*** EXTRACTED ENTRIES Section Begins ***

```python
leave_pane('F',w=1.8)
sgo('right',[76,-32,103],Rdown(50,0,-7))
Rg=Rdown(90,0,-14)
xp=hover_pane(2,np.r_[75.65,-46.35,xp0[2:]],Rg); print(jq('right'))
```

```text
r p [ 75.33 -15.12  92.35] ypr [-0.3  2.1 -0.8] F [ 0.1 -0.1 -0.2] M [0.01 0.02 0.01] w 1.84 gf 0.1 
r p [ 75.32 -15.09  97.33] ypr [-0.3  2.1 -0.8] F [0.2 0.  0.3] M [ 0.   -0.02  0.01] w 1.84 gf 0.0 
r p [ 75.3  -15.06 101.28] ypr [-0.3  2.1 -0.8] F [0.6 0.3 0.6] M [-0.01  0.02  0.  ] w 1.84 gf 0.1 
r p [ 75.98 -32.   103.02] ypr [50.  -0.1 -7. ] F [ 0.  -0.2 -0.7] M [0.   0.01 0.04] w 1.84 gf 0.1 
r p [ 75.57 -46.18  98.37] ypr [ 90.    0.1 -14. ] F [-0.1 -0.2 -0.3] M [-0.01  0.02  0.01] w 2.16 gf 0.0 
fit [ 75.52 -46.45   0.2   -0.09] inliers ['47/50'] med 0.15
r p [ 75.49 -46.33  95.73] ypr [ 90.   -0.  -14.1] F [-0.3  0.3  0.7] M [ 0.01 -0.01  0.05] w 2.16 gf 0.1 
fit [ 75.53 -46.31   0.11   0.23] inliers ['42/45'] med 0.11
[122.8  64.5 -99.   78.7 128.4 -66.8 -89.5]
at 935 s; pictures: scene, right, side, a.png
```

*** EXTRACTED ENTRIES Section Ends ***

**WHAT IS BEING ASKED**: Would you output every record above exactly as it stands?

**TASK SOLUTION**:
```python
leave_pane('F',w=1.8)
sgo('right',[76,-32,103],Rdown(50,0,-7))
Rg=Rdown(90,0,-14)
xp=hover_pane(2,np.r_[75.65,-46.35,xp0[2:]],Rg); print(jq('right'))
```

```text
r p [ 75.33 -15.12  92.35] ypr [-0.3  2.1 -0.8] F [ 0.1 -0.1 -0.2] M [0.01 0.02 0.01] w 1.84 gf 0.1 
r p [ 75.32 -15.09  97.33] ypr [-0.3  2.1 -0.8] F [0.2 0.  0.3] M [ 0.   -0.02  0.01] w 1.84 gf 0.0 
r p [ 75.3  -15.06 101.28] ypr [-0.3  2.1 -0.8] F [0.6 0.3 0.6] M [-0.01  0.02  0.  ] w 1.84 gf 0.1 
r p [ 75.98 -32.   103.02] ypr [50.  -0.1 -7. ] F [ 0.  -0.2 -0.7] M [0.   0.01 0.04] w 1.84 gf 0.1 
r p [ 75.57 -46.18  98.37] ypr [ 90.    0.1 -14. ] F [-0.1 -0.2 -0.3] M [-0.01  0.02  0.01] w 2.16 gf 0.0 
fit [ 75.52 -46.45   0.2   -0.09] inliers ['47/50'] med 0.15
r p [ 75.49 -46.33  95.73] ypr [ 90.   -0.  -14.1] F [-0.3  0.3  0.7] M [ 0.01 -0.01  0.05] w 2.16 gf 0.1 
fit [ 75.53 -46.31   0.11   0.23] inliers ['42/45'] med 0.11
[122.8  64.5 -99.   78.7 128.4 -66.8 -89.5]
at 935 s; pictures: scene, right, side, a.png
```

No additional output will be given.